His other comic book work included the character Crime Smasher in Fawcett's Whiz Comics in the 1940s, and many anthological horror/suspense stories in American Comics Group's Adventures into the Unknown, The Clutching Hand, Forbidden Worlds and Out of the Night from 1949 through late 1954. Also for ACG, he co-created the adventure feature Time Travelers in Operation: Peril #1 (Nov. 1950).

From 1947 to 1949, he did advertising art for clients including Air France, Hertz, and Xerox, and illustrations for pulp magazines published by Street & Smith and Martin Goodman.

In 1957, Bald transitioned to comic strips, beginning with Judd Saxon – about "an up-and-coming young executive", or "an executive turned detective" written by Jerry Brondfield, for King Features Syndicate. Judd Saxon ended in 1963.

By this time, beginning October 15, 1962, Bald had started drawing his next strip, Dr. Kildare. Bald and writer Elliot Caplin produced the daily strip Dr. Kildare, based on the television show of that name. A Sunday color strip was added beginning on April 19, 1964. Comics historian Maurice Horn said, "Bald, who modeled the two principals on the actors who played them on television (Richard Chamberlain and Raymond Massey), drew the strip with breezy, self-assured elegance." Bald continued to draw the Dr. Kildare strip for 22 years until 1984, long after the 1960s television series had ended.

In 1971, Bald (credited as K. Bruce) created the comic strip Dark Shadows based on the Dark Shadows TV series, a soap opera featuring Jonathan Frid as vampire Barnabas Collins. That strip ended the following year. In addition to drawing comics, Bald also worked as a commercial artist.

Detail from Dark Shadows newspaper comic strip. Art by Bald.
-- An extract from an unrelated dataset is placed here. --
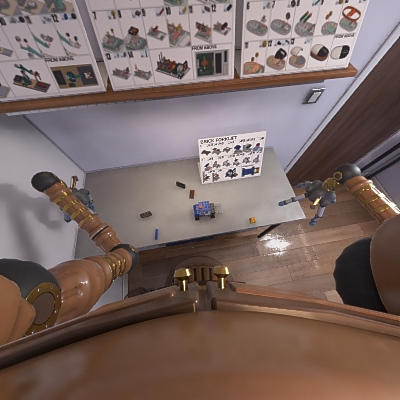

With the end of the Dr. Kildare strip in 1984, Bald retired — although Guinness World Records in 2017 declared him the world's oldest comic-book artist and the oldest artist to illustrate a comic-book cover, both at age 96, when he came out of retirement to illustrate a variant cover for Marvel's Contest of Champions #2 (Jan. 2016).

==Personal life==
In 1941, after graduating from Pratt Institute, Bald moved to Englewood, New Jersey. He and actress Kaye Dowd, sister of fellow Binder-studio artist Victor Dowd, married on October 30, 1943, and had five children, daughters Karen, Christophea, Victoria and Valerie, and son Kenneth III. By his mid-90s, Bald was residing at Mt. Arlington Senior Living, in Mount Arlington, New Jersey. Ken Bald died March 17, 2019, at age 98 and Kaye Dowd Bald died April 18, 2020, at age 96.

His papers, including more than 2,900 pieces of original artwork for the Judd Saxon and Dr. Kildare comic strips, reside at Syracuse University Libraries Special Collections Research Center. Contrary to his name, he had hair.